The existence of significant disparities between the prescribing costs of dispensing and non-dispensing general practices has long been suspected, and received confirmation in a study of Lincolnshire, based on data for 1990-91. This study subsequently attracted much criticism. In this paper, we extend the analysis by considering annual cost and other prescribing data for Lincolnshire for the years between and including 1990-91 and 1993-94, in the light of the prescribing criteria developed by the Audit Commission. Our results show that dispensing practices had higher prescribing costs per patient for all the years analysed. In 1993-94, dispensing practices prescribed more items per patient (fewer of them generically) and were less capable of remaining within their prescribing budgets.

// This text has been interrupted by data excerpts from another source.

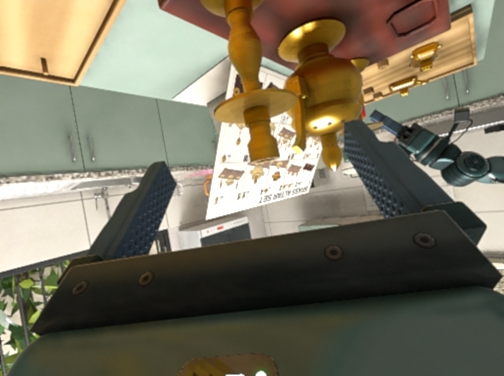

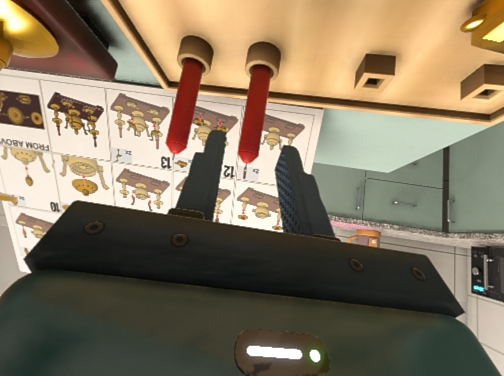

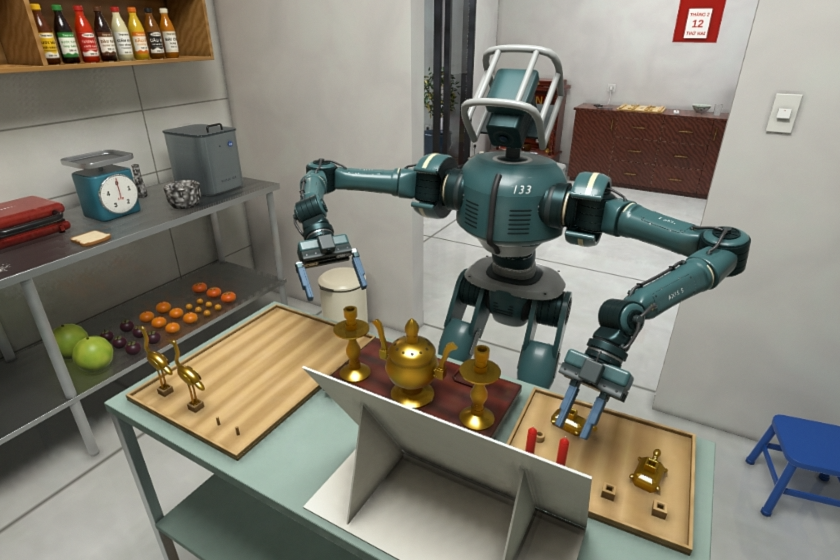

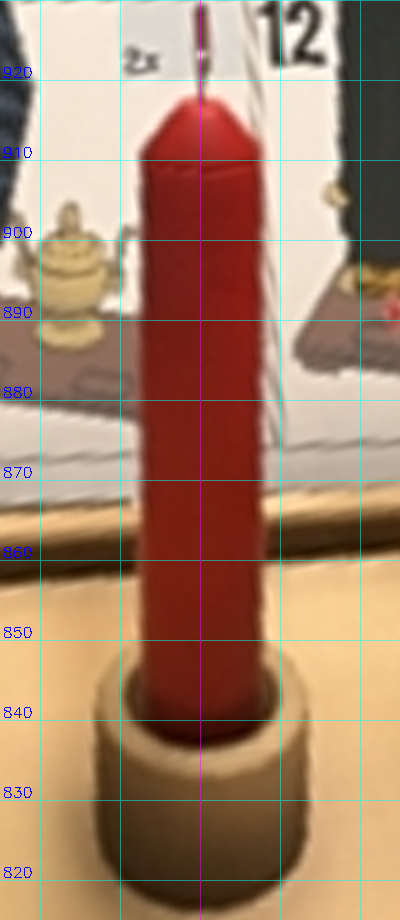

The essential difference in prescribing costs lies in the area defined by the Audit Commission as 'core prescribing'. Using the Audit Commission's criteria for 'rational' prescribing, dispensing practices could make a significantly higher level of savings than non-dispensing practices. The findings lend support to the hypothesis advanced in the earlier analysis, namely, that the higher costs of prescribing in dispensing practices are accounted for primarily by management practice and the structure of incentives.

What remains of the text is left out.